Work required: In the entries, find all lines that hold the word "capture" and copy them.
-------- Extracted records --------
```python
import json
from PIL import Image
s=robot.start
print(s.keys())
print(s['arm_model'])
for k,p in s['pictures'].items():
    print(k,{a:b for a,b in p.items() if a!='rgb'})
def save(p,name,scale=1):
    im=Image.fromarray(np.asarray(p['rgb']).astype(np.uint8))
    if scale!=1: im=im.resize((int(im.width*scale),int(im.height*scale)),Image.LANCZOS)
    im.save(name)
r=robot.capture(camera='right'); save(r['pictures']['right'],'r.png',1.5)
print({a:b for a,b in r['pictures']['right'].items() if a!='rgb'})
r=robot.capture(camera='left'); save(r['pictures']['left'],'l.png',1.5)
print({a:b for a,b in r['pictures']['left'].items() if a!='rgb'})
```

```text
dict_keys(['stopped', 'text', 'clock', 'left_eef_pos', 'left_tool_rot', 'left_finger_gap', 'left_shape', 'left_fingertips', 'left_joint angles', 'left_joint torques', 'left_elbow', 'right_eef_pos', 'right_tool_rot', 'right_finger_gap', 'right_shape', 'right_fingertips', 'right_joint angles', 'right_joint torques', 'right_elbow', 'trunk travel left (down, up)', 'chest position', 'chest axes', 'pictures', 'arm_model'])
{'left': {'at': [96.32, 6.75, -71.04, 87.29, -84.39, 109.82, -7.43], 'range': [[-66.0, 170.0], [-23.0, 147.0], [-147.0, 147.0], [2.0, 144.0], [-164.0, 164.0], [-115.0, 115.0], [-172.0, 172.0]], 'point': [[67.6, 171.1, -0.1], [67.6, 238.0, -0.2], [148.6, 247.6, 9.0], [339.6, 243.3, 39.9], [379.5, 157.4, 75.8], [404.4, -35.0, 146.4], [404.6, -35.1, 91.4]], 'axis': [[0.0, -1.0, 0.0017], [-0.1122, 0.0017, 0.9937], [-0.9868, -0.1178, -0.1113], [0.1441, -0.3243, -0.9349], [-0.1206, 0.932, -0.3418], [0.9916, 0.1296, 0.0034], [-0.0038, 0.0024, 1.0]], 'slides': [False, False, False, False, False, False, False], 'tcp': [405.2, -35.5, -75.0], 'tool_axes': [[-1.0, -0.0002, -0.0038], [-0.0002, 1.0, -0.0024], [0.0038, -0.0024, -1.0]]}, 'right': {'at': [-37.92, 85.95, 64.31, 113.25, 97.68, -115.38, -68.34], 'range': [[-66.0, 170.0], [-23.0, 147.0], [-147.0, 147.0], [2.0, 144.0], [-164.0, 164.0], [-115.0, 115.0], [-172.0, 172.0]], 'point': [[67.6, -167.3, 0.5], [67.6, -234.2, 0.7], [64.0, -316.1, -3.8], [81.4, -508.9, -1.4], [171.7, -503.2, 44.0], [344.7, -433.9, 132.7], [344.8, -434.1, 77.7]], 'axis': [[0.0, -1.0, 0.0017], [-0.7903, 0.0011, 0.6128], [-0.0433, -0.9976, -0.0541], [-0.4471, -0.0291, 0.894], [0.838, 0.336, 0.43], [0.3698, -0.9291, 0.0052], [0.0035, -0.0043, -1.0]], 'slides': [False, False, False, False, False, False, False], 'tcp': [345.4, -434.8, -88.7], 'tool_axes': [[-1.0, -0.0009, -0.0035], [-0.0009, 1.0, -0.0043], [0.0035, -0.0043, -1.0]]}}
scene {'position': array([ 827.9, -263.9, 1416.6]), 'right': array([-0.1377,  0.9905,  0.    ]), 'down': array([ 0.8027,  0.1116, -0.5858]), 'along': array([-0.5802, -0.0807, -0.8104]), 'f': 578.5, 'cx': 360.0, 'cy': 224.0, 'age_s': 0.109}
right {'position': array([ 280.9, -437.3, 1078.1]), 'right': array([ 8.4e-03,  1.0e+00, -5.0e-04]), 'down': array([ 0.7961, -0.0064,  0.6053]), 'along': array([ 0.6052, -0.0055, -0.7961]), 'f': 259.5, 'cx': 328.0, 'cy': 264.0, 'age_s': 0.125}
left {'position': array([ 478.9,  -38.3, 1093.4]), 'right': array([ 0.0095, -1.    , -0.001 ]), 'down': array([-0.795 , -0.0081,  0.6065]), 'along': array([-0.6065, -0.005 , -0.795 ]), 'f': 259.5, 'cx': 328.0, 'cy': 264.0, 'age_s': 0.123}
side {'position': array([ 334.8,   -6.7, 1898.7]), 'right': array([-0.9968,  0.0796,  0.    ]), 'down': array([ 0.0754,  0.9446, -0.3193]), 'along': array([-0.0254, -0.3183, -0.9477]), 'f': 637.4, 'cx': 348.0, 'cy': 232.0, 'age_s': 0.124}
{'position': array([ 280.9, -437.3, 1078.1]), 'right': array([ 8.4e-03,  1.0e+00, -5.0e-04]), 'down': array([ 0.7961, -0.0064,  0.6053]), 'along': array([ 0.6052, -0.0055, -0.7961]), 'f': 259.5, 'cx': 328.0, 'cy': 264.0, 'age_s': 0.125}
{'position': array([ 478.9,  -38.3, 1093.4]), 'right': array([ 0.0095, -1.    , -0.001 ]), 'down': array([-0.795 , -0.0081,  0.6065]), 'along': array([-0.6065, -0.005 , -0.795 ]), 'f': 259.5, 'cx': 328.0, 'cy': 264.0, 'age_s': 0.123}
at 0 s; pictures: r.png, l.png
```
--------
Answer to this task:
r=robot.capture(camera='right'); save(r['pictures']['right'],'r.png',1.5)
r=robot.capture(camera='left'); save(r['pictures']['left'],'l.png',1.5)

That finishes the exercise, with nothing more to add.